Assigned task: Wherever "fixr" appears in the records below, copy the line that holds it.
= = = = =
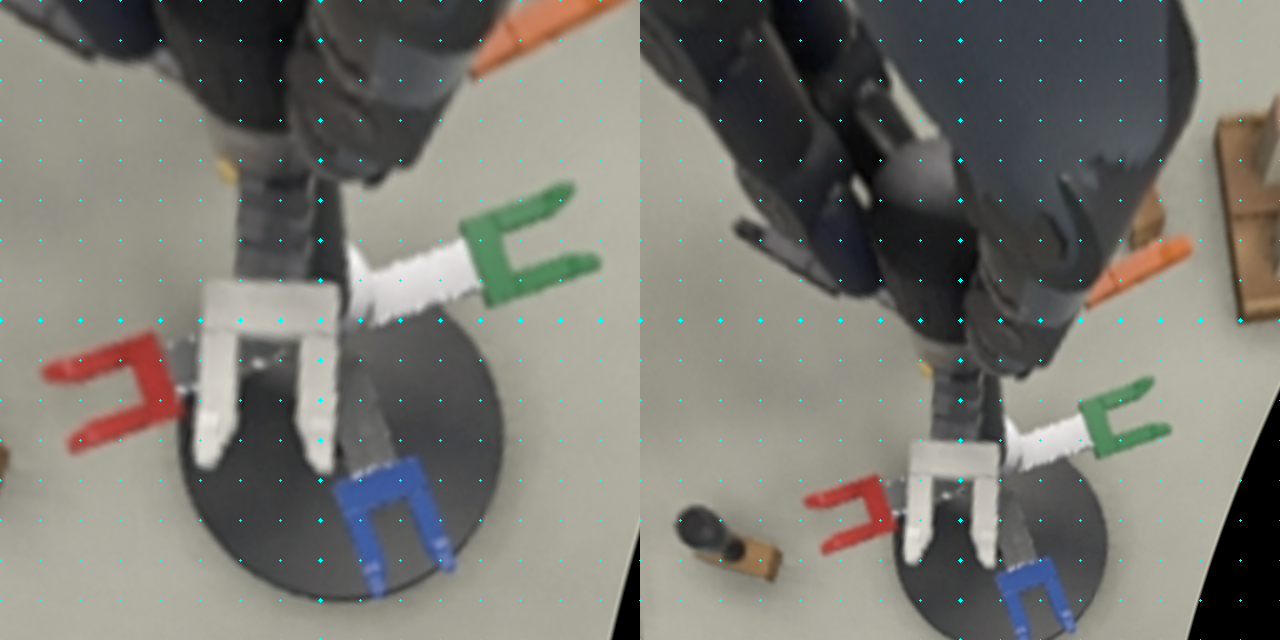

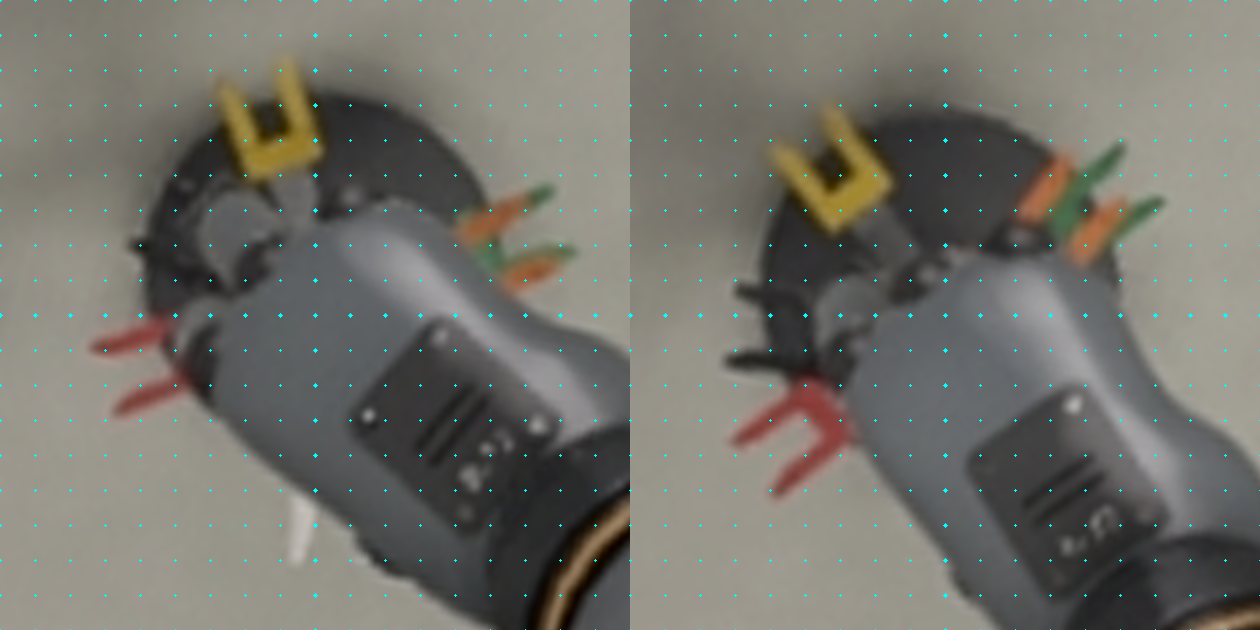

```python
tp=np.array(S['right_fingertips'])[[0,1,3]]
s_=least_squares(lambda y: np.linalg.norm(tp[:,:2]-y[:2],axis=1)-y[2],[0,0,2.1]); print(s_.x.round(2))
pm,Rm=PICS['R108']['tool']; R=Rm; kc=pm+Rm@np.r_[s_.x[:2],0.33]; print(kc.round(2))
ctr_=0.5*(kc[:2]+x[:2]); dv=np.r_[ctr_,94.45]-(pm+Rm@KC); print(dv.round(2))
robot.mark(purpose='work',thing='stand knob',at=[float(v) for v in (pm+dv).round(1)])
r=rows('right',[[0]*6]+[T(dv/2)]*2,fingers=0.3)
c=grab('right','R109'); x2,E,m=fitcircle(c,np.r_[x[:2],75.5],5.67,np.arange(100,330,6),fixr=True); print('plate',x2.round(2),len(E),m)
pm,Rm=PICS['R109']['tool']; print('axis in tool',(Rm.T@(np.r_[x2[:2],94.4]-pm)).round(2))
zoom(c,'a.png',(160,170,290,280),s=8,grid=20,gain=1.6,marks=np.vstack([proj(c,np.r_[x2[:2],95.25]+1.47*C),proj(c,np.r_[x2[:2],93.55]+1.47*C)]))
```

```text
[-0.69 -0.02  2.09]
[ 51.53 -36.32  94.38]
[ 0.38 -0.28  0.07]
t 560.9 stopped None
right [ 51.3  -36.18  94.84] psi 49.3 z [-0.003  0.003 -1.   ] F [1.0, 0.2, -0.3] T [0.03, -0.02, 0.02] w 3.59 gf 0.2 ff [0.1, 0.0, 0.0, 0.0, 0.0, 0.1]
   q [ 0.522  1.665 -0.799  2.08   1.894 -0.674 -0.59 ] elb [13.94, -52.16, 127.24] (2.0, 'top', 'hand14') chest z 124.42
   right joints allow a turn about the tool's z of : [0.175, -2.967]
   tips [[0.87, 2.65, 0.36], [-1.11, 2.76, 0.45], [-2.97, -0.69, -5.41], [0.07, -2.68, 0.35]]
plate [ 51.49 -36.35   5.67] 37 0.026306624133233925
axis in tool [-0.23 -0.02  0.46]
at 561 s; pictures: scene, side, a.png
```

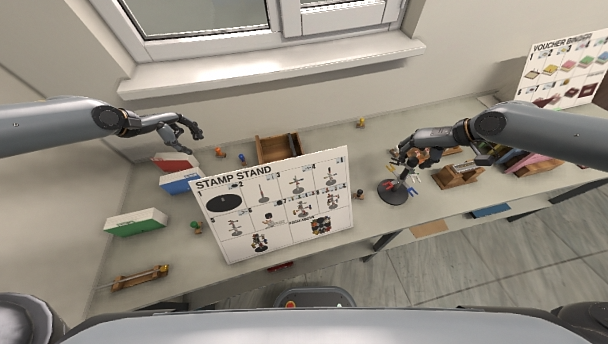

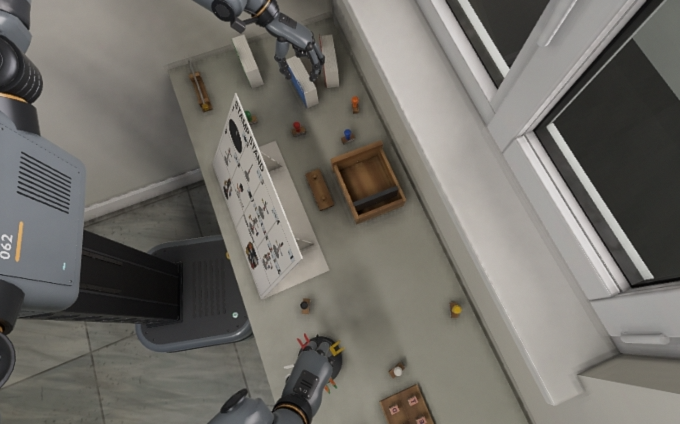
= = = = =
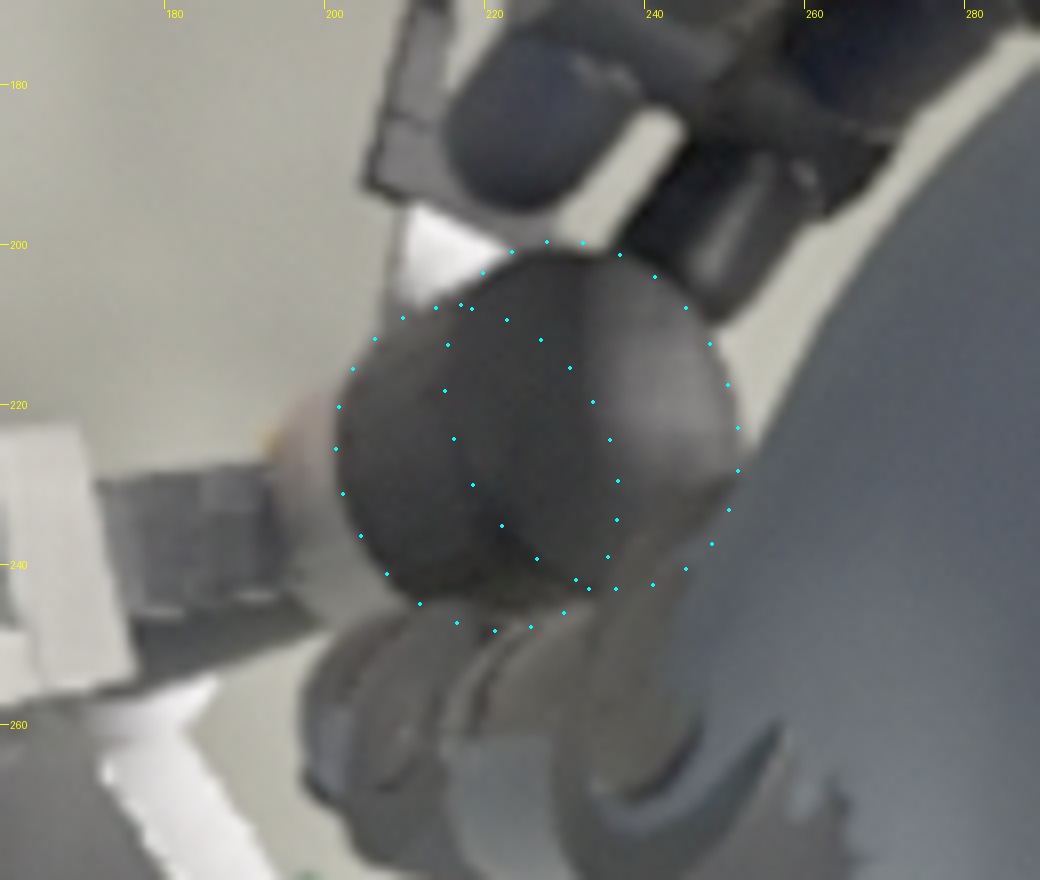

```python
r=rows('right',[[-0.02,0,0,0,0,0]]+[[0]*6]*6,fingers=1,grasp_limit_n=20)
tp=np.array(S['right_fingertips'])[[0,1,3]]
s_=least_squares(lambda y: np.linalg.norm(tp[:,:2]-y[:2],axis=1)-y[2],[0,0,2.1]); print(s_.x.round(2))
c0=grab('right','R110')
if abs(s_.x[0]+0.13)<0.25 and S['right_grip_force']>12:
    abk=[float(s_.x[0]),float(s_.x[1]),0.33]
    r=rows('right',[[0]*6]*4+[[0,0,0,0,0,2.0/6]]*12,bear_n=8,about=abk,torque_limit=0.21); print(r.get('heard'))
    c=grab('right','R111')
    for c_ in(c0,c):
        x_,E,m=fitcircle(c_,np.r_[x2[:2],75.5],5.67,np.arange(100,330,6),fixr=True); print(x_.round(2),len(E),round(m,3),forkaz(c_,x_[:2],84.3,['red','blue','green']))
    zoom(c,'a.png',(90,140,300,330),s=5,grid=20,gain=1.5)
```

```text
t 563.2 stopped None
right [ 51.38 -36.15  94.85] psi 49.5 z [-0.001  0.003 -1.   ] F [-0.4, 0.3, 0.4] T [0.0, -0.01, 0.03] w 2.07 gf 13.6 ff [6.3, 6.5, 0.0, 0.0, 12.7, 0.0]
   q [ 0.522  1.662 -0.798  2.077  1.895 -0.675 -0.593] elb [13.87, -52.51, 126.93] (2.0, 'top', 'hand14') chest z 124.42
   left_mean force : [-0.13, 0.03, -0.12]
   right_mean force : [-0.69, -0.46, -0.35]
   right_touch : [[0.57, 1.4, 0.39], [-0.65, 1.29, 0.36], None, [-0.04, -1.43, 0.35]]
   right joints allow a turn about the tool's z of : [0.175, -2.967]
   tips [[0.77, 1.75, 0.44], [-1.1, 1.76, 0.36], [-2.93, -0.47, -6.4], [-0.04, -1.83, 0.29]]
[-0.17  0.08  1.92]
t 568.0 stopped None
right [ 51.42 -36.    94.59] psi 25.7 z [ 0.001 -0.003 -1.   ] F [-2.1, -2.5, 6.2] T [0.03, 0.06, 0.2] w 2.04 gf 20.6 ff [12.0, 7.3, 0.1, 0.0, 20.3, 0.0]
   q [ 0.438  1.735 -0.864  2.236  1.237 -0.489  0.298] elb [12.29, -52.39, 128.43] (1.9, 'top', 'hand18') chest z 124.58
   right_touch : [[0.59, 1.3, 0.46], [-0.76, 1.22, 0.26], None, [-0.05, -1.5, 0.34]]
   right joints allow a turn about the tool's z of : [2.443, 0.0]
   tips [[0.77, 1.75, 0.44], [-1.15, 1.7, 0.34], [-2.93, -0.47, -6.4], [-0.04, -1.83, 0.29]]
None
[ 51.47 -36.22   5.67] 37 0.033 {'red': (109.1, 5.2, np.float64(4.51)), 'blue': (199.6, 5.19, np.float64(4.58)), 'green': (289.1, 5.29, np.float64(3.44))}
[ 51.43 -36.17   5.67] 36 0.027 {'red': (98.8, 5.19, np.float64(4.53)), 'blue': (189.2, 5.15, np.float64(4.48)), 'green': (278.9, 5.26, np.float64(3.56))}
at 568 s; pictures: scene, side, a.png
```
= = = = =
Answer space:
c=grab('right','R109'); x2,E,m=fitcircle(c,np.r_[x[:2],75.5],5.67,np.arange(100,330,6),fixr=True); print('plate',x2.round(2),len(E),m)
        x_,E,m=fitcircle(c_,np.r_[x2[:2],75.5],5.67,np.arange(100,330,6),fixr=True); print(x_.round(2),len(E),round(m,3),forkaz(c_,x_[:2],84.3,['red','blue','green']))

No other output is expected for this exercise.